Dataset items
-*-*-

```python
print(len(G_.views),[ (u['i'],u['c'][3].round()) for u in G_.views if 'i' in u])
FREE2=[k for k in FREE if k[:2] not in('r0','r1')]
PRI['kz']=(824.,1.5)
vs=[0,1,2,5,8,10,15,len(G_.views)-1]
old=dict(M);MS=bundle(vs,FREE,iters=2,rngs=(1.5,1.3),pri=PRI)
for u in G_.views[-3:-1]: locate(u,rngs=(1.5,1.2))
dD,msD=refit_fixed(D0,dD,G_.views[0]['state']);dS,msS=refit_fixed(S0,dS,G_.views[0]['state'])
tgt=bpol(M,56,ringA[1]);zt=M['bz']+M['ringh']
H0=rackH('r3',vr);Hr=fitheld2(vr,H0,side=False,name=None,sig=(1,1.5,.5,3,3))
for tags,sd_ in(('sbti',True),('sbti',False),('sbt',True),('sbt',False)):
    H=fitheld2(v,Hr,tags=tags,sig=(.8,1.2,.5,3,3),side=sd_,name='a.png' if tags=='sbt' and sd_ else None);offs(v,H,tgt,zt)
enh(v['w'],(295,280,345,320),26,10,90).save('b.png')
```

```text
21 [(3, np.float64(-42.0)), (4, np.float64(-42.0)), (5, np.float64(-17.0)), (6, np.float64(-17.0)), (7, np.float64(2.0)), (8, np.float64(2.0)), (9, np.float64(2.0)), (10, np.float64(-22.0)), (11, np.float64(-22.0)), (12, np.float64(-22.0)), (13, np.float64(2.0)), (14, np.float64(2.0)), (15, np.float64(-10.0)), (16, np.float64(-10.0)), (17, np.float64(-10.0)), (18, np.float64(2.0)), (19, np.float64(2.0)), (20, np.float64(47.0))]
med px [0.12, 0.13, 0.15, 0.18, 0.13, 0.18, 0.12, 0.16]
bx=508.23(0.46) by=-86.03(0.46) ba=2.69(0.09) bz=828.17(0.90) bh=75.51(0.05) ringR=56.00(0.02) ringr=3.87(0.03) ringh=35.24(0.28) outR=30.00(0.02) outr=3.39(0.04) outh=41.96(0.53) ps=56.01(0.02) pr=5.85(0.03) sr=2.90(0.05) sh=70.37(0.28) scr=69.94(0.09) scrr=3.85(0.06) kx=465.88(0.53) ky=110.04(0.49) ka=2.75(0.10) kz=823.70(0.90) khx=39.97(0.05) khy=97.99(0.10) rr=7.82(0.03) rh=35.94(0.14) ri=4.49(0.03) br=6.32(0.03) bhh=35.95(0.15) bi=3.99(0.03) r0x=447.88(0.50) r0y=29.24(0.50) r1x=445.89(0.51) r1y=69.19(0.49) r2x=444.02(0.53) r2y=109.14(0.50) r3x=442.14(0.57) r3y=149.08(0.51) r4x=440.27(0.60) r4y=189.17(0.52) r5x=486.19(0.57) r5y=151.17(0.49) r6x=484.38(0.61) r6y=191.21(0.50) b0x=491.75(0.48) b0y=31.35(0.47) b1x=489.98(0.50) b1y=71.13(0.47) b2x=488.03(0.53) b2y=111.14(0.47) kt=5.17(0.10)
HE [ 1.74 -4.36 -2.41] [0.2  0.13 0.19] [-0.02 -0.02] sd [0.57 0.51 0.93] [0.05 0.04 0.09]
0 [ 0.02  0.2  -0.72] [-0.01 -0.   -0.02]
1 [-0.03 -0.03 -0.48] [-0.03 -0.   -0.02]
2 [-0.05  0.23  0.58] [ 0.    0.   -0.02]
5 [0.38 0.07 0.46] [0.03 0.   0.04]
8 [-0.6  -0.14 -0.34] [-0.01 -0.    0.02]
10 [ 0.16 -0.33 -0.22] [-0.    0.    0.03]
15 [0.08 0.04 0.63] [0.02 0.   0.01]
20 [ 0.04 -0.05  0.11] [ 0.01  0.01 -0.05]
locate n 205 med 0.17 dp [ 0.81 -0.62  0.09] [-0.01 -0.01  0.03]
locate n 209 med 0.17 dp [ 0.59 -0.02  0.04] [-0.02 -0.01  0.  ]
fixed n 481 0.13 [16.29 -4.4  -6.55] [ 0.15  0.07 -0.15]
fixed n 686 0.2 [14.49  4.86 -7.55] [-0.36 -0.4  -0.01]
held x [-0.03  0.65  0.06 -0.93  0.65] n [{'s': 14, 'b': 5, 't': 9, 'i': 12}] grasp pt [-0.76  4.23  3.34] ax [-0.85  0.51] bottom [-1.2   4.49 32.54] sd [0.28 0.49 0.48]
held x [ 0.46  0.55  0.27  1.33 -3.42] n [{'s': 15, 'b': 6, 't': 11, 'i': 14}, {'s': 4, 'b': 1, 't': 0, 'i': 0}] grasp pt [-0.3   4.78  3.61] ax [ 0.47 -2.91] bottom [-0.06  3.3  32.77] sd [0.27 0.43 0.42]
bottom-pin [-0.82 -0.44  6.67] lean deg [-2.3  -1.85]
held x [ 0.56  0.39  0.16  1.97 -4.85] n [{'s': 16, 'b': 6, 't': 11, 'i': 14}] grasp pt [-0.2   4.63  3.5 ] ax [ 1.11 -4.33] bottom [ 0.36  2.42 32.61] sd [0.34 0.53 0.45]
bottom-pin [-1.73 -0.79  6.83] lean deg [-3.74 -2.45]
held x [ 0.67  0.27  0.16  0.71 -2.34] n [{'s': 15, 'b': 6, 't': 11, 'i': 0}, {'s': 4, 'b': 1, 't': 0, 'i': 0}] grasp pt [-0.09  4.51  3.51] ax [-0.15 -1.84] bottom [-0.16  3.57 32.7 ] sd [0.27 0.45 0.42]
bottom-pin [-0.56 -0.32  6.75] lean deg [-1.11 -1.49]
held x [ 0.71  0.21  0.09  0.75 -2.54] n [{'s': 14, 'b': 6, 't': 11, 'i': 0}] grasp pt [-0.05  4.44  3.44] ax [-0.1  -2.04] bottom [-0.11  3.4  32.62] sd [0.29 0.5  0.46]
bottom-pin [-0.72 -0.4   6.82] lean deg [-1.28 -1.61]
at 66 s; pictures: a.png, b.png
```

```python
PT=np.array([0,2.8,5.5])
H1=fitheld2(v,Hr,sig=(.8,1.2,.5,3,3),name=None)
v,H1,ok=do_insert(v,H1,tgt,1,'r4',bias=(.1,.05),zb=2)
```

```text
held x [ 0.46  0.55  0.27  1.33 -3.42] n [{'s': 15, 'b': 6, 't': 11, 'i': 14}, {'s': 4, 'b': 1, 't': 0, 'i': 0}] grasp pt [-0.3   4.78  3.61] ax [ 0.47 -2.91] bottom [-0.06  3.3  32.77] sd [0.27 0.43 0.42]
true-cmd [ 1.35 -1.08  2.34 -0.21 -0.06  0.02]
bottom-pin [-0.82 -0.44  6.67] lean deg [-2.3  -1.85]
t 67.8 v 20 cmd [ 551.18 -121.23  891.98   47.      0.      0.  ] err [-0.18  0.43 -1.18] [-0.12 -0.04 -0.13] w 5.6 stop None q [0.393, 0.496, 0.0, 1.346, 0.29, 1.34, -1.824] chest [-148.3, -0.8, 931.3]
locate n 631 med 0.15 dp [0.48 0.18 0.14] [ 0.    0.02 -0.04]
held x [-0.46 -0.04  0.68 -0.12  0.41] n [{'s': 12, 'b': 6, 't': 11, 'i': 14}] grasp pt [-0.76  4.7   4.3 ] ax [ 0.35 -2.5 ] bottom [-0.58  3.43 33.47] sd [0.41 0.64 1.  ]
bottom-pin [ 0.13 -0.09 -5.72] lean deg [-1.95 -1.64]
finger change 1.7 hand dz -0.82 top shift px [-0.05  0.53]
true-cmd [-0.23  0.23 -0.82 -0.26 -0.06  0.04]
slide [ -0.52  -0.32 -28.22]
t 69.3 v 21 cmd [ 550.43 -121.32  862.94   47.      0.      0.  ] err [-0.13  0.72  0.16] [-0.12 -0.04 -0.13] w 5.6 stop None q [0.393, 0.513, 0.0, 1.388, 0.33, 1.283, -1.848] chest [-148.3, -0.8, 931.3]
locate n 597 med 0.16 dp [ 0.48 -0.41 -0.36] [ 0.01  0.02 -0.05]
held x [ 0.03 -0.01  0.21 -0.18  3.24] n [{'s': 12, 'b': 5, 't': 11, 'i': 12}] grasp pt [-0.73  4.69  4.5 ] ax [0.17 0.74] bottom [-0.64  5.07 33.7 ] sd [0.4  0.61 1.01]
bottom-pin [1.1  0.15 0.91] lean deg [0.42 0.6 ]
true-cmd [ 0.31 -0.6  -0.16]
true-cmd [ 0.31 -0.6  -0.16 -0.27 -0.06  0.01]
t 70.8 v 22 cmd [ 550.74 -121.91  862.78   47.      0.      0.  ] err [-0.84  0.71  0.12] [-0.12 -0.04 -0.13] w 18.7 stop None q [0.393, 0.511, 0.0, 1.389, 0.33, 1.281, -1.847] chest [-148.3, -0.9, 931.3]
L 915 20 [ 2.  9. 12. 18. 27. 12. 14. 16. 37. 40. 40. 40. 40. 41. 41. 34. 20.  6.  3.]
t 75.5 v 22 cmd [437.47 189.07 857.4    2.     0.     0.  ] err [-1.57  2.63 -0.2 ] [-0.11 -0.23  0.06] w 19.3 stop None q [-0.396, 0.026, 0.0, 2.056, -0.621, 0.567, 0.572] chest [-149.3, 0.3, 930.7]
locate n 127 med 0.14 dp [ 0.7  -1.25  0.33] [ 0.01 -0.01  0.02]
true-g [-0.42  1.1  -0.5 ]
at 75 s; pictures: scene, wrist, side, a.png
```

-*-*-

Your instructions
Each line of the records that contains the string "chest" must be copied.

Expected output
t 67.8 v 20 cmd [ 551.18 -121.23  891.98   47.      0.      0.  ] err [-0.18  0.43 -1.18] [-0.12 -0.04 -0.13] w 5.6 stop None q [0.393, 0.496, 0.0, 1.346, 0.29, 1.34, -1.824] chest [-148.3, -0.8, 931.3]
t 69.3 v 21 cmd [ 550.43 -121.32  862.94   47.      0.      0.  ] err [-0.13  0.72  0.16] [-0.12 -0.04 -0.13] w 5.6 stop None q [0.393, 0.513, 0.0, 1.388, 0.33, 1.283, -1.848] chest [-148.3, -0.8, 931.3]
t 70.8 v 22 cmd [ 550.74 -121.91  862.78   47.      0.      0.  ] err [-0.84  0.71  0.12] [-0.12 -0.04 -0.13] w 18.7 stop None q [0.393, 0.511, 0.0, 1.389, 0.33, 1.281, -1.847] chest [-148.3, -0.9, 931.3]
t 75.5 v 22 cmd [437.47 189.07 857.4    2.     0.     0.  ] err [-1.57  2.63 -0.2 ] [-0.11 -0.23  0.06] w 19.3 stop None q [-0.396, 0.026, 0.0, 2.056, -0.621, 0.567, 0.572] chest [-149.3, 0.3, 930.7]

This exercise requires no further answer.